Hoaks ban motor gundul bisa dipenjara 1 bulan atau didenda Rp250 ribu. Begini penjelasan Ditlantas Polda Metro Jaya dan isi sebenarnya Pasal 278 UU LLAJ.
Tabooo.id – Sebuah unggahan di Facebook mengklaim bahwa pengendara sepeda motor yang memakai ban gundul bisa masuk penjara selama satu bulan atau membayar denda hingga Rp250 ribu. Narasi itu menyebut sanksi tersebut berasal dari Undang-Undang Nomor 22 Tahun 2009 tentang Lalu Lintas dan Angkutan Jalan (UU LLAJ).
Klaim ini menyebar luas dan membuat sebagian pengendara khawatir. Namun, apakah ban motor yang sudah halus benar-benar bisa membuat pengendaranya dipenjara?
Jawabannya: tidak benar.
Klaim yang Beredar
Unggahan tersebut menyebutkan bahwa:
- Ban motor dengan alur kurang dari 1,6 milimeter melanggar syarat laik jalan.
- Pengendara bisa menjalani kurungan paling lama satu bulan atau membayar denda maksimal Rp250 ribu.
- Klaim ini merujuk pada Pasal 48 ayat (2) dan Pasal 278 UU Nomor 22 Tahun 2009.
Sekilas, narasi ini terlihat meyakinkan karena mencantumkan nomor pasal. Namun, isi pasalnya tidak sesuai dengan klaim tersebut.
Faktanya
Direktorat Lalu Lintas (Ditlantas) Polda Metro Jaya memastikan bahwa informasi ini tidak benar.
Direktur Lalu Lintas Polda Metro Jaya, Brigjen Pol. Komarudin, menegaskan bahwa kabar tentang sanksi pidana bagi pengendara motor dengan ban gundul merupakan informasi keliru. Ia juga mengimbau masyarakat untuk selalu memeriksa kebenaran informasi melalui sumber resmi sebelum mempercayai atau menyebarkannya.
Pasal yang Dipakai Ternyata Salah
Unggahan viral itu mengutip Pasal 278 UU Nomor 22 Tahun 2009. Namun, pasal ini tidak mengatur penggunaan ban gundul pada sepeda motor.
Pasal 278 justru mengatur pengemudi kendaraan bermotor roda empat atau lebih yang tidak membawa perlengkapan wajib seperti:
- ban cadangan,
- segitiga pengaman,
- dongkrak,
- pembuka roda,
- perlengkapan pertolongan pertama pada kecelakaan.
Jika pengemudi mobil tidak membawa perlengkapan tersebut, ia bisa menjalani kurungan paling lama satu bulan atau membayar denda paling banyak Rp250 ribu.
Artinya, pasal ini tidak berlaku untuk pengendara sepeda motor dan tidak membahas ban gundul.
Tetap Berbahaya, Meski Bukan Karena Pasal Itu
Meski klaim hukumnya keliru, penggunaan ban motor yang sudah aus tetap berbahaya.

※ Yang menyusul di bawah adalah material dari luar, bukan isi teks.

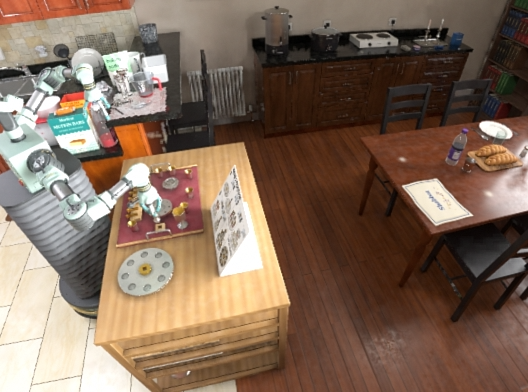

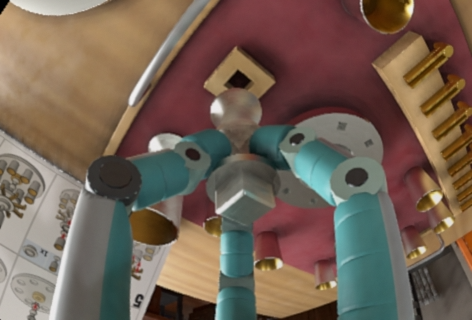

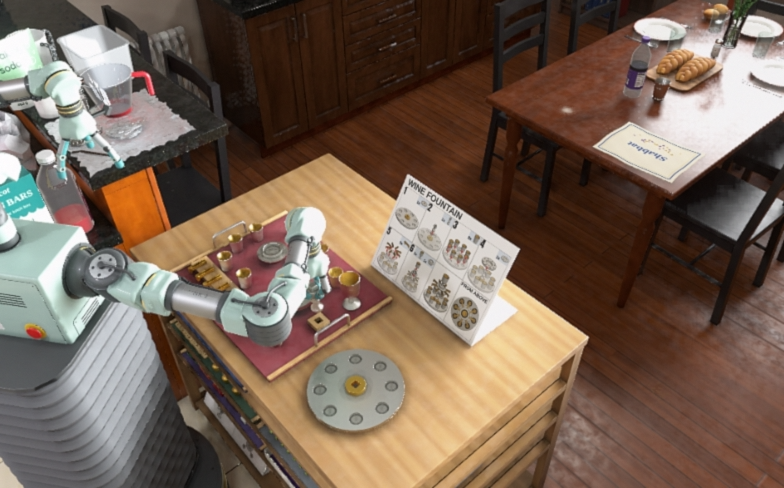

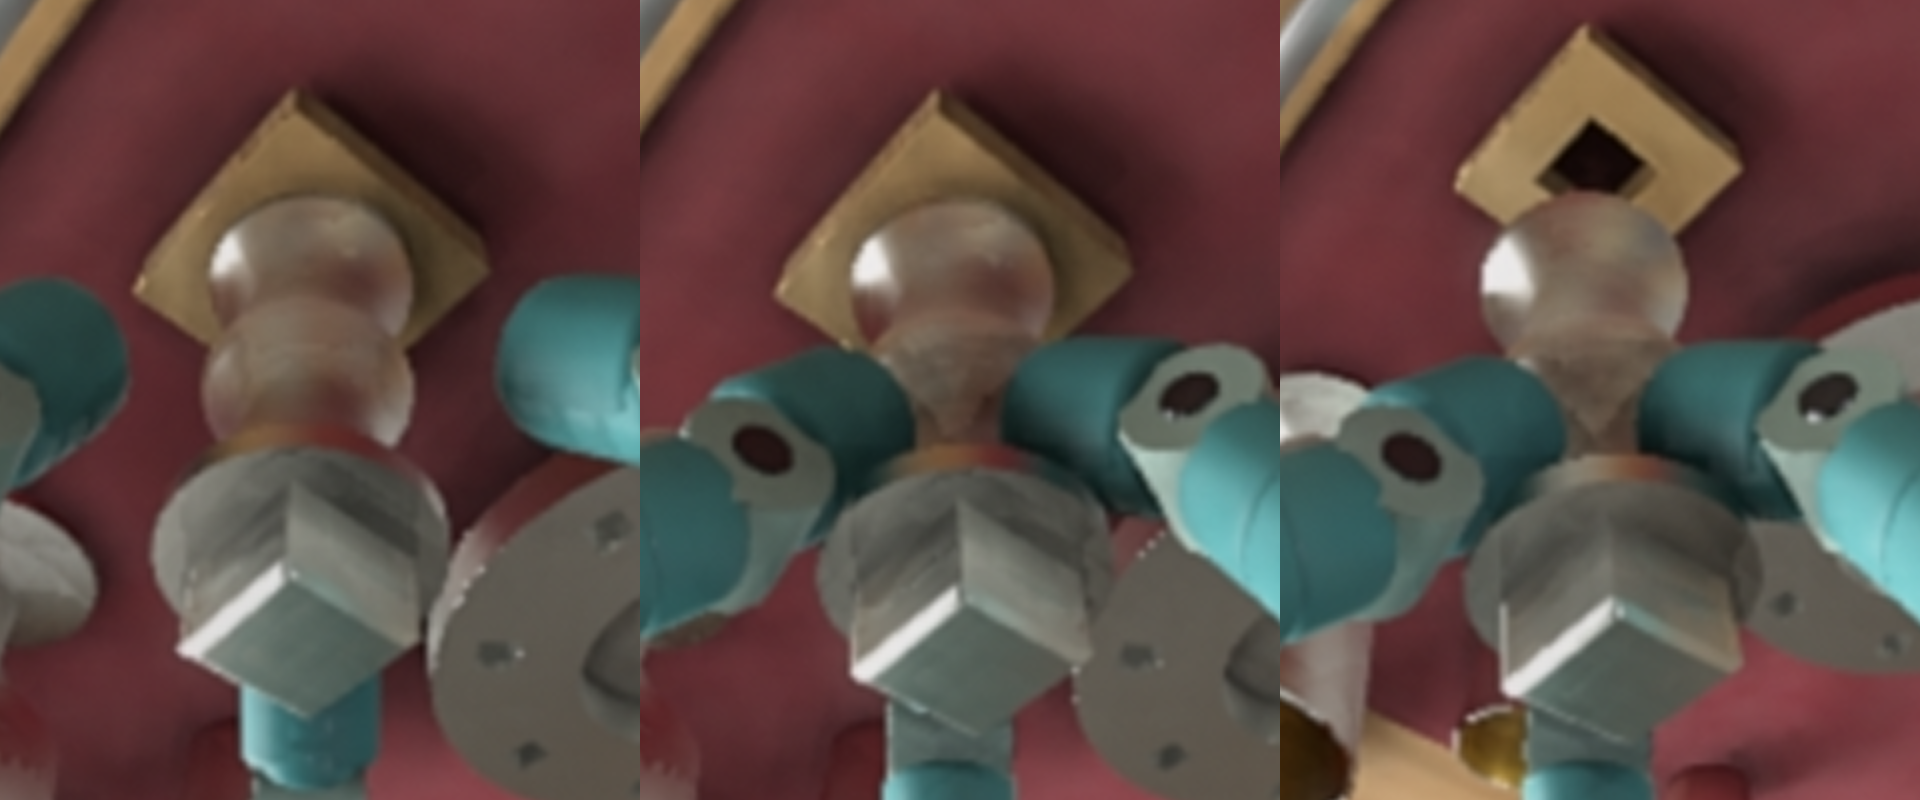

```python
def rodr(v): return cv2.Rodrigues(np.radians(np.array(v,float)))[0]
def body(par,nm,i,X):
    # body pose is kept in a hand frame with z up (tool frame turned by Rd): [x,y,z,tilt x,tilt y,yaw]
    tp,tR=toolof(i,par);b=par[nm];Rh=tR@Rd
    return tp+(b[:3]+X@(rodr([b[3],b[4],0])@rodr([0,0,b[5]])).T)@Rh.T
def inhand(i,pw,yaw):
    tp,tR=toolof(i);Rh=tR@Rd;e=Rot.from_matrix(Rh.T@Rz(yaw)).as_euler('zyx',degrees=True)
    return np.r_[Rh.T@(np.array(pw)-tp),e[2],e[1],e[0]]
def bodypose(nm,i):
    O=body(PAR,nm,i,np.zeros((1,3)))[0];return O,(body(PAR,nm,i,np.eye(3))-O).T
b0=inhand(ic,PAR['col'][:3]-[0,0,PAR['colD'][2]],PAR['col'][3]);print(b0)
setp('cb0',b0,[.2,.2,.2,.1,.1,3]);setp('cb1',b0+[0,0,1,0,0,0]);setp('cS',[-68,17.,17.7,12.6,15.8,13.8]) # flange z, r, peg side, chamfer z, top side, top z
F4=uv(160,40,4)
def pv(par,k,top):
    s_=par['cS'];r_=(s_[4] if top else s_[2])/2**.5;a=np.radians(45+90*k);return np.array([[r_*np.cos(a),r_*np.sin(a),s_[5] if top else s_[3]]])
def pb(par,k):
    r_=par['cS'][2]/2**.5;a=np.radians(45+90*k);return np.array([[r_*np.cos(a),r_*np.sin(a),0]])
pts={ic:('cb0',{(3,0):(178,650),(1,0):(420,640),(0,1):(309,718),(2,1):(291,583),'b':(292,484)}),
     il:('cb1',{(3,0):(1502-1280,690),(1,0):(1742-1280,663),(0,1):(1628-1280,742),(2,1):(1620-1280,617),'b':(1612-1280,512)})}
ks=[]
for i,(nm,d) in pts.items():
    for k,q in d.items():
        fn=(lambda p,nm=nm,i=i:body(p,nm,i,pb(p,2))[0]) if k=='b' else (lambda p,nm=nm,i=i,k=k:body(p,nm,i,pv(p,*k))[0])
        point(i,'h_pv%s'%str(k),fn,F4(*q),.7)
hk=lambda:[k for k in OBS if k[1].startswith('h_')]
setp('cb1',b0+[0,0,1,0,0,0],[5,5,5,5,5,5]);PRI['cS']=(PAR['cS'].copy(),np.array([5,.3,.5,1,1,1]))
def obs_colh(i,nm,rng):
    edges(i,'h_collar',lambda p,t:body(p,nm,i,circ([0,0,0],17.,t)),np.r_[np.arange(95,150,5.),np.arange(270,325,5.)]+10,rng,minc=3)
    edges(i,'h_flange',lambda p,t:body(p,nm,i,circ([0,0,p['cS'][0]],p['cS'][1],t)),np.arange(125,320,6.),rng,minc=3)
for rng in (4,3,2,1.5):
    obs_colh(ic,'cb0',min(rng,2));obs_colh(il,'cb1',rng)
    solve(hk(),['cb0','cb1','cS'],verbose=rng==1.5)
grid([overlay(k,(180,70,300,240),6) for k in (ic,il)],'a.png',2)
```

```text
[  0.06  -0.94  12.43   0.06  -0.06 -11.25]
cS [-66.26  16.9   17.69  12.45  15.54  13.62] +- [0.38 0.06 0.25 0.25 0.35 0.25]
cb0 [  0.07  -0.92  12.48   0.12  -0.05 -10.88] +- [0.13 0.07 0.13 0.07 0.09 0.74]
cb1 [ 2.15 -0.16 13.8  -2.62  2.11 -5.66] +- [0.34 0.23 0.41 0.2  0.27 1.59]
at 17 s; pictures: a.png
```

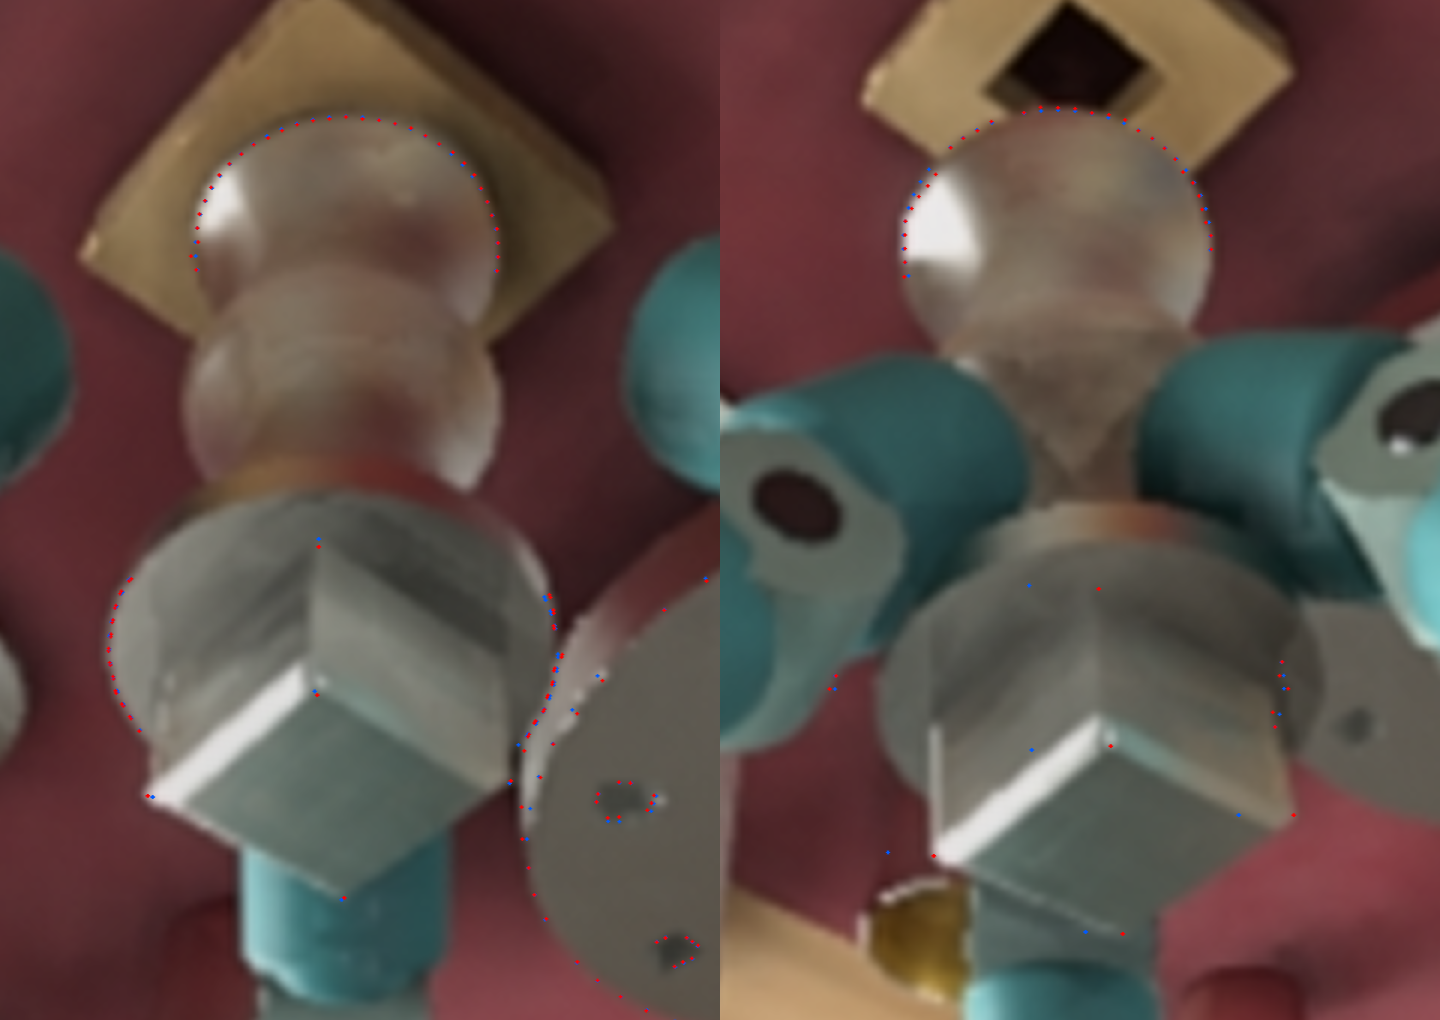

Ban yang kehilangan alur cengkeram lebih mudah tergelincir, terutama saat hujan atau ketika pengendara melakukan pengereman mendadak. Kondisi ini meningkatkan risiko kecelakaan karena daya cengkeram ban terhadap jalan menurun.
Karena itu, pengendara perlu rutin memeriksa kondisi ban dan segera menggantinya jika sudah tidak layak pakai. Langkah ini jauh lebih penting untuk menjaga keselamatan daripada sekadar menghindari sanksi.
Kenapa Hoaks Seperti Ini Mudah Dipercaya?
Hoaks sering terlihat meyakinkan karena mencantumkan nomor undang-undang atau istilah hukum. Banyak orang tidak memeriksa isi pasal yang sebenarnya sehingga informasi palsu tampak sah.
Pola ini sering muncul dalam berbagai unggahan viral. Nomor aturan memang benar, tetapi isi pasalnya dipelintir agar sesuai dengan narasi tertentu.
Ini bukan sekadar hoaks tentang ban motor. Ini contoh bagaimana seseorang bisa memanfaatkan potongan aturan hukum untuk membangun kesan seolah-olah informasi tersebut benar, padahal konteksnya sudah berubah.
Kesimpulan
Status: HOAKS
Klaim bahwa pengendara sepeda motor dengan ban gundul bisa menjalani kurungan satu bulan atau membayar denda Rp250 ribu berdasarkan Pasal 278 UU Nomor 22 Tahun 2009 tidak benar.
Pasal tersebut mengatur kendaraan roda empat atau lebih yang tidak membawa perlengkapan wajib, bukan penggunaan ban gundul pada sepeda motor.